Rakka ve Musul operasyonlarıyla ilgili olarak da Türkiye'nin tavrı nettir. Biz her iki bölgede de yerel unsurların ana unsur olmalarını savunuyoruz. Umuyoruz ki, nasıl Cerablus operasyonu ve El Bab operasyonunda oranın yerel unsurları olan ÖSO esası teşkil ettiyse, Musul ve Rakka'da da ılımlı muhalefet hareketleri güçlerin harekatını teşkil eder.

FETÖ ile mücadele

Adaletli davranacağız, kimse haksız yere tahribata uğramayacak. Başbakanlık bünyesinde bir komisyon oluşturuldu. Kriterlere uygun bir şekilde bu insanlar görevden uzaklaştırılmışlar mı, bunlar tespit edilecek. Varsa bir haksızlık ortadan kaldırılmaya çalışılacak.

Sadece imzasız ihbarlar meselesi değil, asılsız iddiaların da fevkalade bir suç olduğunu herkesin bilmesi lazım. Dolayısıyla asla bu Anadolu-Rumeli topraklarının en ağır suçunun içinde, kenarında olan kimseyi affetmeden ama kimseye de haksızlık yapmadan yolumuza devam edeceğiz.

Askeri alanların durumu

Yerlerin taşınmasıyla ilgili her türlü analiz yapıldı. Darbe madem önlendi bu unsurlar da dışarı çıksın diye bu karar alınmadı. Bütün durum analiz edilmiştir ve bu kararlar alınıyor. Hiçbir şekilde güvenlik riski oluşturmayacaktır. Askeri alanların tamamı kamusal ihtiyaçların karşılanması için kullanılacaktır.

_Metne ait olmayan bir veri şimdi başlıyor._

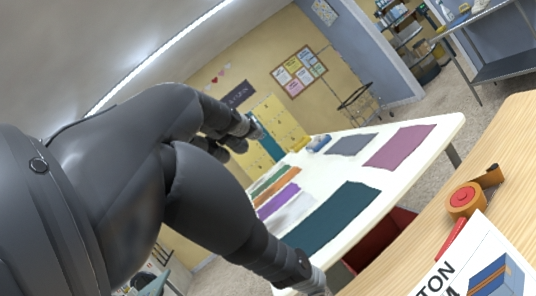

Anıtkabir'deki çocuk parkı

Türkiye'nin bu kadar önemli meseleleri arasında, bu konunun tartışılmasının Türkiye için zaman kaybı olduğu kanaati içerisindeyim. Orada iyi niyetle yapılan bir şeydir. Yine görülen lüzum üzerine, Genelkurmay Başkanlığı bu yönde talepler gelmesi üzerine çocuk parkını kaldırmıştır. 15 Temmuz ruhu ve 7 Ağustos ruhunu korumak için elimizden gelen her gayreti ortaya koymamız lazım.